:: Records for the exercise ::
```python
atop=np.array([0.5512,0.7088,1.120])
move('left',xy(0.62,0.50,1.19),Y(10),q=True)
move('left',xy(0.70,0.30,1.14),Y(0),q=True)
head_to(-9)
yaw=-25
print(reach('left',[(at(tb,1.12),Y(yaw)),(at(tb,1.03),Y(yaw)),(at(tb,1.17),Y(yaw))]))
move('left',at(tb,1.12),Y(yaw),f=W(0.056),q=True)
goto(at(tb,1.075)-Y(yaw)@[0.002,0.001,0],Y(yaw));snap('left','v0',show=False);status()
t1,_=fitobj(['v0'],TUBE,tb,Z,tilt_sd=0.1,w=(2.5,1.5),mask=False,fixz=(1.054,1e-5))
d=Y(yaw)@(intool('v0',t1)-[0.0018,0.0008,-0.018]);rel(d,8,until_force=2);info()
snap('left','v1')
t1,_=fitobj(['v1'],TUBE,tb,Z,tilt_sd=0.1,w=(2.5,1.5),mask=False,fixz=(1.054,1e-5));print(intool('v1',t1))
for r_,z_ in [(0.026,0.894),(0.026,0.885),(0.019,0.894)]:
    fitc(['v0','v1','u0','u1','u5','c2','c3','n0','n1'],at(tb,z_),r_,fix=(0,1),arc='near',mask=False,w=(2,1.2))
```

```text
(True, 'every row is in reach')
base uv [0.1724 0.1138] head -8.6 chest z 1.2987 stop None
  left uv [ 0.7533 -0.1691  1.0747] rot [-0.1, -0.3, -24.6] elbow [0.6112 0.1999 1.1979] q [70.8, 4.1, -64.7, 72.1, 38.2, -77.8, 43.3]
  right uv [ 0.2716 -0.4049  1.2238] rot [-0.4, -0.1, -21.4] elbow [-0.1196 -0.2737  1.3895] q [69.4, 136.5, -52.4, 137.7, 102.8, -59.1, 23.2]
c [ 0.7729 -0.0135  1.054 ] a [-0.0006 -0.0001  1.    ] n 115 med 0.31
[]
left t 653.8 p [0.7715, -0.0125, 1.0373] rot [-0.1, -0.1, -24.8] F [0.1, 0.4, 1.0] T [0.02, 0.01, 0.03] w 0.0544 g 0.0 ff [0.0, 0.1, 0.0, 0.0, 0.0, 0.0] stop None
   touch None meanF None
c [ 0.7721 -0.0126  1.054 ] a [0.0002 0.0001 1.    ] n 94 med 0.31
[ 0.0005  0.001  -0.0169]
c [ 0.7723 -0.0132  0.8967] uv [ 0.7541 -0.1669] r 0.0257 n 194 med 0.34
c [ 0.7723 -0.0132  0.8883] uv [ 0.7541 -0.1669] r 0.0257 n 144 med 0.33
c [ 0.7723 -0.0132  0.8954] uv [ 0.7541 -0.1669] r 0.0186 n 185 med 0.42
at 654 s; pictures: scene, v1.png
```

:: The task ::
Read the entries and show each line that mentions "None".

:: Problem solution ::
base uv [0.1724 0.1138] head -8.6 chest z 1.2987 stop None
left t 653.8 p [0.7715, -0.0125, 1.0373] rot [-0.1, -0.1, -24.8] F [0.1, 0.4, 1.0] T [0.02, 0.01, 0.03] w 0.0544 g 0.0 ff [0.0, 0.1, 0.0, 0.0, 0.0, 0.0] stop None
   touch None meanF None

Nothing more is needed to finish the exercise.